Along the Uke River, brides fleeing abusive husbands will sometimes hurl themselves into the falls, hoping to be transformed into encantados.  After a baron loses his daughter to the falls, he hires adventures to bring her back, whether she is a fey or a corpse.  (The marriage contract included a heavy penalty should the bride renege that he has no intention of paying, abuse or no—even a raise dead spell would be cheaper.)  Along the way, the adventurers will have to brave the falls, kappa pranksters, bloodthirsty merrow, and the liberated encantados themselves.  Worse yet, not every bride who throws herself into the falls is transformed…and many of the luckless suicides return as undead.

Pathfinder Bestiary 5 110

I pretty much picture every encantado trying to hide her blowhole as Amy Winehouse.
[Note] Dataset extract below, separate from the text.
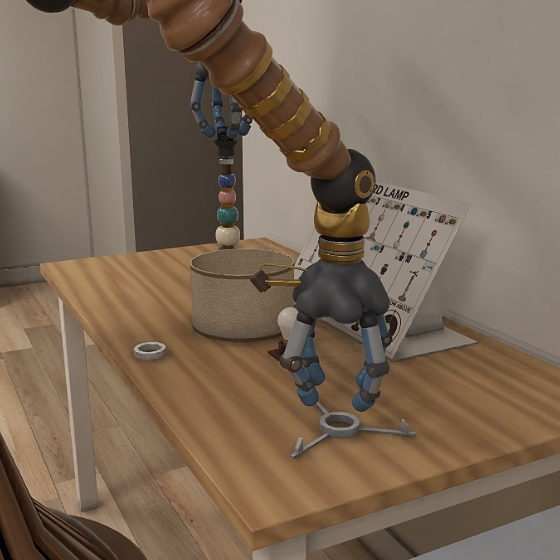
I like the encantado now, but it took me a while to get over the angry twitch I get whenever I see whale-fey.  There’s a reason for this: As I’ve mentioned before, 3.0’s Monster Manual absolutely gutted the fey roster.  (And, if I recall correctly, its authors went on to diss and dismiss the excised faeries in the pages of Dragon, rubbing salt in the wound.)  And when Monster Manual II came out, what kind of fey did we get?  (Drum roll, please!)

…A 20-foot-tall orca-giant called an ocean strider.

I may or may not have screamed and thrown the book across the room.  You decide.

Speaking of which, I question the rationale of making Pathfinder’s selkies monstrous humanoids while encantados are fey…but to be fair, Pathfinder’s selkies are pretty damn monstrous compared to anything we saw in The Secret of Roan Inish.